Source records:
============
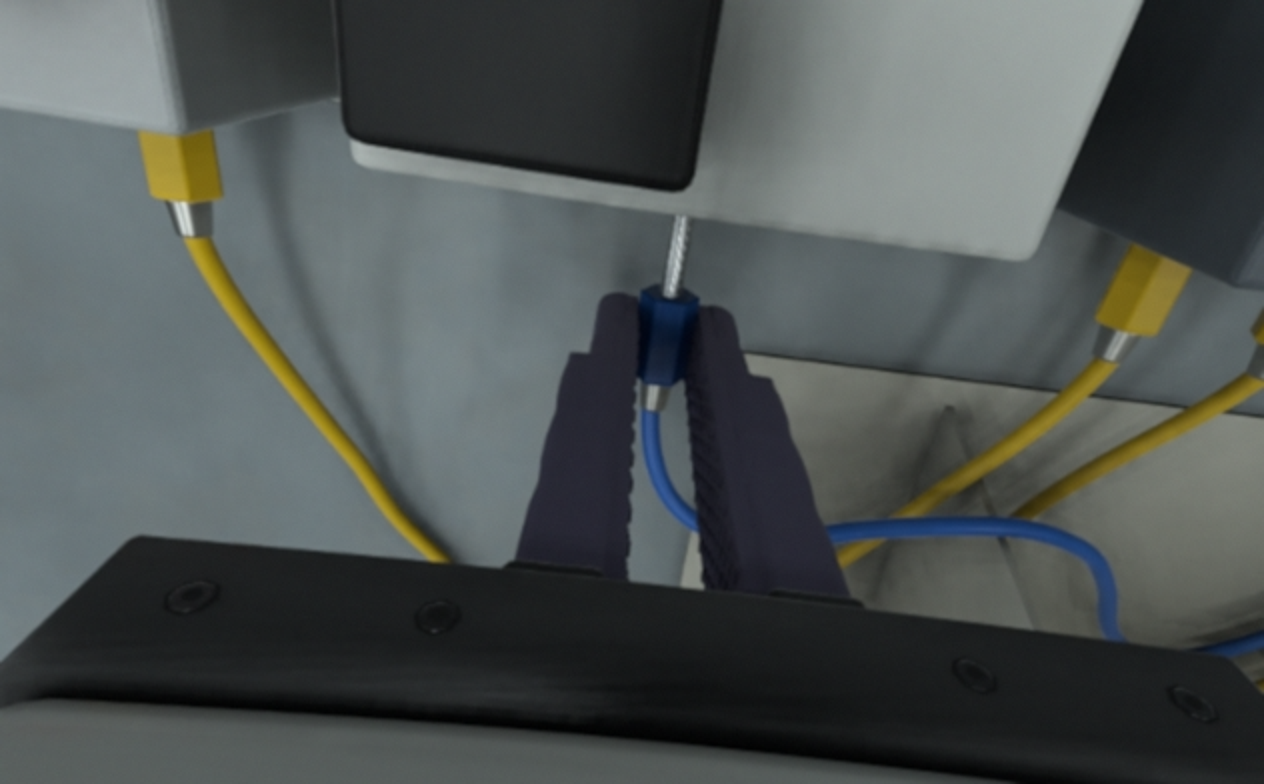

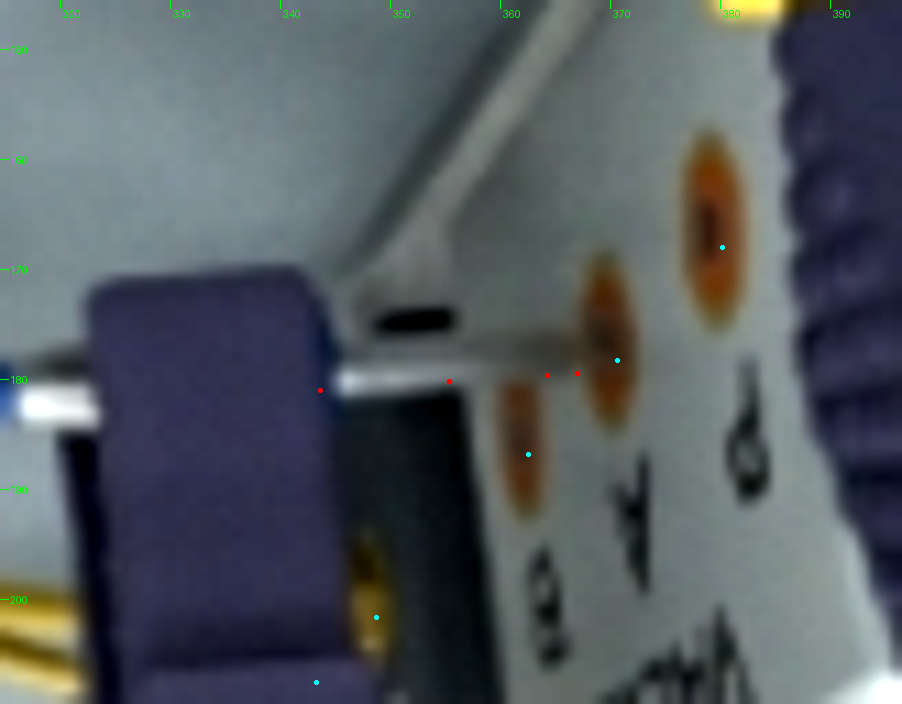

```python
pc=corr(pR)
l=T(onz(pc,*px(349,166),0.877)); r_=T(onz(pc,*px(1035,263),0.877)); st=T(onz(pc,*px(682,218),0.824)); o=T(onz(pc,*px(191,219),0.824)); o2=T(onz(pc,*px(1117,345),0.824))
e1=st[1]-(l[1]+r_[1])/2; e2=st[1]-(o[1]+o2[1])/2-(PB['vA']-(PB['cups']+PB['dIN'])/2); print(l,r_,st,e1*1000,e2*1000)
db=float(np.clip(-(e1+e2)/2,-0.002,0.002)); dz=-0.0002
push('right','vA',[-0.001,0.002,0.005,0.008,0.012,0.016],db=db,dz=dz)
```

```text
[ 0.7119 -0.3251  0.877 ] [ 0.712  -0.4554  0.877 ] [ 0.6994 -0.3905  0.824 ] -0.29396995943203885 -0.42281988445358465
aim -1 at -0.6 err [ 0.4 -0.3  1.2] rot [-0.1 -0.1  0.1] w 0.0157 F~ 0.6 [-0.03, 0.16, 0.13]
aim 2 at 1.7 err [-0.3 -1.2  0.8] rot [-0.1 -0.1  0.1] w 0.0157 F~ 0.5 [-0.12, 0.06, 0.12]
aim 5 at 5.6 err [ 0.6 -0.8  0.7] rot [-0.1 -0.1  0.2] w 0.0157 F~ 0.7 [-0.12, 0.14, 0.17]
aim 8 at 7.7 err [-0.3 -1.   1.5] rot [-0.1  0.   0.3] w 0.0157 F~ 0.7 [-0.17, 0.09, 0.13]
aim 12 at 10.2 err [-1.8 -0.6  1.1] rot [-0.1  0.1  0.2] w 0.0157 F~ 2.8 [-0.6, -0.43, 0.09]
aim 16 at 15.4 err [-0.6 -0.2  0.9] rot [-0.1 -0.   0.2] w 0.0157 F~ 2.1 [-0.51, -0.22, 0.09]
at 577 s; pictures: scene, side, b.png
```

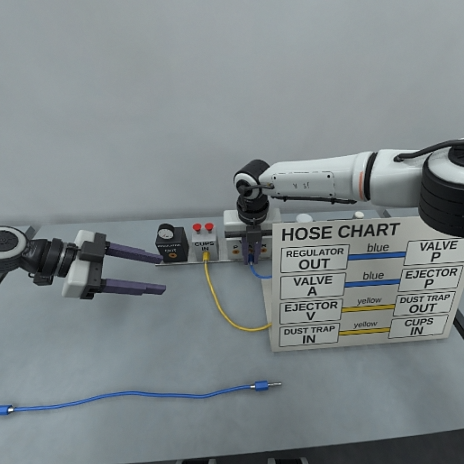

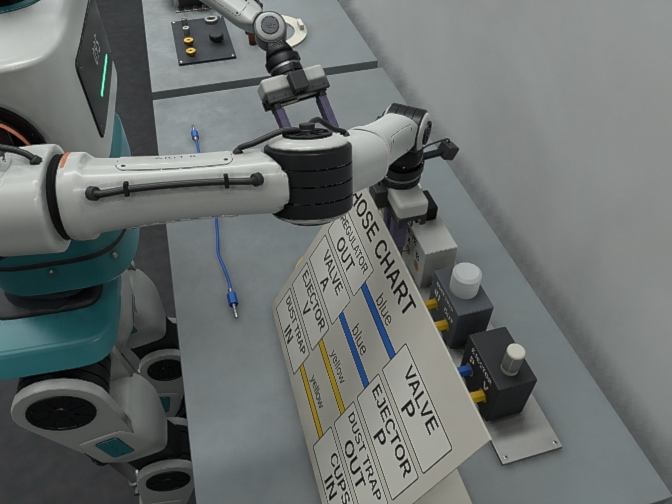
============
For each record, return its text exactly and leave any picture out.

```python
pc=corr(pR)
l=T(onz(pc,*px(349,166),0.877)); r_=T(onz(pc,*px(1035,263),0.877)); st=T(onz(pc,*px(682,218),0.824)); o=T(onz(pc,*px(191,219),0.824)); o2=T(onz(pc,*px(1117,345),0.824))
e1=st[1]-(l[1]+r_[1])/2; e2=st[1]-(o[1]+o2[1])/2-(PB['vA']-(PB['cups']+PB['dIN'])/2); print(l,r_,st,e1*1000,e2*1000)
db=float(np.clip(-(e1+e2)/2,-0.002,0.002)); dz=-0.0002
push('right','vA',[-0.001,0.002,0.005,0.008,0.012,0.016],db=db,dz=dz)
```

```text
[ 0.7119 -0.3251  0.877 ] [ 0.712  -0.4554  0.877 ] [ 0.6994 -0.3905  0.824 ] -0.29396995943203885 -0.42281988445358465
aim -1 at -0.6 err [ 0.4 -0.3  1.2] rot [-0.1 -0.1  0.1] w 0.0157 F~ 0.6 [-0.03, 0.16, 0.13]
aim 2 at 1.7 err [-0.3 -1.2  0.8] rot [-0.1 -0.1  0.1] w 0.0157 F~ 0.5 [-0.12, 0.06, 0.12]
aim 5 at 5.6 err [ 0.6 -0.8  0.7] rot [-0.1 -0.1  0.2] w 0.0157 F~ 0.7 [-0.12, 0.14, 0.17]
aim 8 at 7.7 err [-0.3 -1.   1.5] rot [-0.1  0.   0.3] w 0.0157 F~ 0.7 [-0.17, 0.09, 0.13]
aim 12 at 10.2 err [-1.8 -0.6  1.1] rot [-0.1  0.1  0.2] w 0.0157 F~ 2.8 [-0.6, -0.43, 0.09]
aim 16 at 15.4 err [-0.6 -0.2  0.9] rot [-0.1 -0.   0.2] w 0.0157 F~ 2.1 [-0.51, -0.22, 0.09]
at 577 s; pictures: scene, side, b.png
```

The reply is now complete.